Stefano Baldi – fondatore dello storico sito happydaysitalia.net

di Marco Bagnoli. Foto: Gabriele Bellini.

giugno 2021

Ma ve li ricordate voi gli anni Cinquanta? Qualcuno ci sarà nato, qualcun altro ci avrà vissuto. Ma ci abbiamo vissuto tutti – quelli sì che erano giorni felici. Bastano due paroline e siamo di nuovo tutti là: Happy Days. 

Chi non si ricorda delle magiche ore trascorse in compagnia di Happy Days? Di sicuro se li ricorda Stefano Baldi, che va così fiero del suo juke-box autografato nientemeno che da Fonzie. Stefano è il fondatore di un qualcosa che non si sa bene come definire, perché non si tratta di un’associazione, e ancora meno di un fan-club. Stefano è il volto sorridente dietro ogni singola parola – e sono molte, credetemi – che costituiscono il sito internet di Happy Days Italia. Per parlarne dobbiamo riavvolgere la pellicola della memoria ai dolci tempi di quando ancora non c’erano i social, e il selfie era al massimo l’autoritratto di Van Gogh sul libro d’arte delle scuole medie: sto parlando del 1997. E sembra un giorno… Proprio allora, giusto all’indomani in pratica dell’avvento di Internet, Stefano decide di riversare nel mondo esterno tutto il suo amore fin lì privato riservato a Happy Days, e inizia a scrivere la prima delle oltre trecento pagine attualmente disponibili sul sito. Questo sito non ha finalità di lucro, assolutamente, non è necessario essere iscritto, non vengono nemmeno organizzati i tipici eventi sociali di un club (almeno per ora…): si tratta semplicemente di un contenitore di informazioni, foto, e ricordi, tanti ricordi. 

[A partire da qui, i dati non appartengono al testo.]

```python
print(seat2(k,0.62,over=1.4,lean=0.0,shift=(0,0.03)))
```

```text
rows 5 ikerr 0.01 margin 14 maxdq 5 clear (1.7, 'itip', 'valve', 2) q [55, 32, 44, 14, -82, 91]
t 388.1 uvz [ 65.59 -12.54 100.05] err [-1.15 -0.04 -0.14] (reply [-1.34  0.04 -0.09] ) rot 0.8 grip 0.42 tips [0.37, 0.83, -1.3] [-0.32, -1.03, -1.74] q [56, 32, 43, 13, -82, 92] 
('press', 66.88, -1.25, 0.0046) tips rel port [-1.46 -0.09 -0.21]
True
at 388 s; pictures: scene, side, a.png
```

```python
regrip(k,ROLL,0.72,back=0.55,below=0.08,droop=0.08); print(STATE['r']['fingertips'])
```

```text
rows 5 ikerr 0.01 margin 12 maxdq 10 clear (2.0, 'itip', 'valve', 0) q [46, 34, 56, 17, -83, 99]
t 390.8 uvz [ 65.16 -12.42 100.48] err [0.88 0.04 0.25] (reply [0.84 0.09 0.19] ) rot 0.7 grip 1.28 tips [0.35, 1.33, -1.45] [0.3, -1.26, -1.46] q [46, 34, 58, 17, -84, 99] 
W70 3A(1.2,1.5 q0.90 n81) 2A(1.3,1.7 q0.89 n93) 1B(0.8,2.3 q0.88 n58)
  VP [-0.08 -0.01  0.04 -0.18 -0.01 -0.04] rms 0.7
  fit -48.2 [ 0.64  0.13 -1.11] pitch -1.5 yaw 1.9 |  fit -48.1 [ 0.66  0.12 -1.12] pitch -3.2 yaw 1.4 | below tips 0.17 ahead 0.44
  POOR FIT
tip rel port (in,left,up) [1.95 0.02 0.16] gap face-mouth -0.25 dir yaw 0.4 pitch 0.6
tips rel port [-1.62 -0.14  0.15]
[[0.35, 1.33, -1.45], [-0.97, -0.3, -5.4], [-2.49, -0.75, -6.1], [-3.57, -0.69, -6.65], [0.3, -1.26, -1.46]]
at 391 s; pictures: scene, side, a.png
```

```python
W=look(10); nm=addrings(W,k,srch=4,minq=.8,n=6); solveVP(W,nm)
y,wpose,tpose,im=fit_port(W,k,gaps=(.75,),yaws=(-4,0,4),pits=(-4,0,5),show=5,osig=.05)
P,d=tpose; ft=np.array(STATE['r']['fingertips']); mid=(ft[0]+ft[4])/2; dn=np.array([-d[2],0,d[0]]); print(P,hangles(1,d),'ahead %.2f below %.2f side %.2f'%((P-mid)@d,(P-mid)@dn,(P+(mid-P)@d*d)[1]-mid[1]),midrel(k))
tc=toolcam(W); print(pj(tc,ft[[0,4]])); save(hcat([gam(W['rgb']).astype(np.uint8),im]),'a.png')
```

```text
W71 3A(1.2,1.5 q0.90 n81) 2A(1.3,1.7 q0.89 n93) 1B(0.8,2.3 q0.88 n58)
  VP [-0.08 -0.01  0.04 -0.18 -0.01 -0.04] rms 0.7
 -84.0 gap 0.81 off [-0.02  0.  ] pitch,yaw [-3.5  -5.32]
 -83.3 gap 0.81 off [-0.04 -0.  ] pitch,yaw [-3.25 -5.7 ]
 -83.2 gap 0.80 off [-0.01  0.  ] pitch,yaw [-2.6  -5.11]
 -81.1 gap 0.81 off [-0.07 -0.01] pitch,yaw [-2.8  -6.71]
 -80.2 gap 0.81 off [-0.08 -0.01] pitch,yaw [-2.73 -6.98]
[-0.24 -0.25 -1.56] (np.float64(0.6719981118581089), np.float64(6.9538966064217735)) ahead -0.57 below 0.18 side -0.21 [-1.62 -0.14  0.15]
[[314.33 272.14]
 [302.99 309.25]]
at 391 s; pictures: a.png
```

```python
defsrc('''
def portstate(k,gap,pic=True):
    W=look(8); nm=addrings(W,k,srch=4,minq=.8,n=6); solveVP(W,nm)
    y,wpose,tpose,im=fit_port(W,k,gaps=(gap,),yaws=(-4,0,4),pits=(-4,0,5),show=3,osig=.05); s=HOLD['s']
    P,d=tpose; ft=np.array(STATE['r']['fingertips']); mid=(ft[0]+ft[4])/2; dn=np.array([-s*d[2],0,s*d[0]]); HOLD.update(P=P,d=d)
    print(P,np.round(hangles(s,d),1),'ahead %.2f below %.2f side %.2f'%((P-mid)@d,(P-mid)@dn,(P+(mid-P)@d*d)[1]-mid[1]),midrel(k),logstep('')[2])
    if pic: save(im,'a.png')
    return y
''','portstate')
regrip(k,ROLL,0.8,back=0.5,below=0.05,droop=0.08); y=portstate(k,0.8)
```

Ma voi, Happy Days, ve lo ricordate? La serie iniziò il 15 gennaio 1974 e per dieci anni conquistò i palinsesti statunitensi con il ricco assortimento umano di questi personaggi, così familiari da sembrare veri. E dire che molte cose sono state anche volute dal caso, come il fatto che alcuni attori abbiamo abbandonato il set della prima stagione, senza nemmeno sospettare l’incredibile successo che sarebbe venuto – o l’altrettanto inverosimile casualità che a volte ha contrassegnato altre scelte del cast: una su tutte, la scelta di Henry Winkler, alias Arthur Fonzarelli, per il ruolo appunto del carismatico meccanico, che venne convocato per la parte della sua vita proprio mentre aveva le valigie in mano per lasciare la città. Il nostro Stefano ha appena dieci anni quando nel 1977 si sintonizza per la prima volta su Rai Uno per la prima puntata della serie. E siccome ha la tivù, col tubo catodico, a colori, i suoi amici sono tutti da lui per seguire le avventure a tempo di Rock’n’roll. 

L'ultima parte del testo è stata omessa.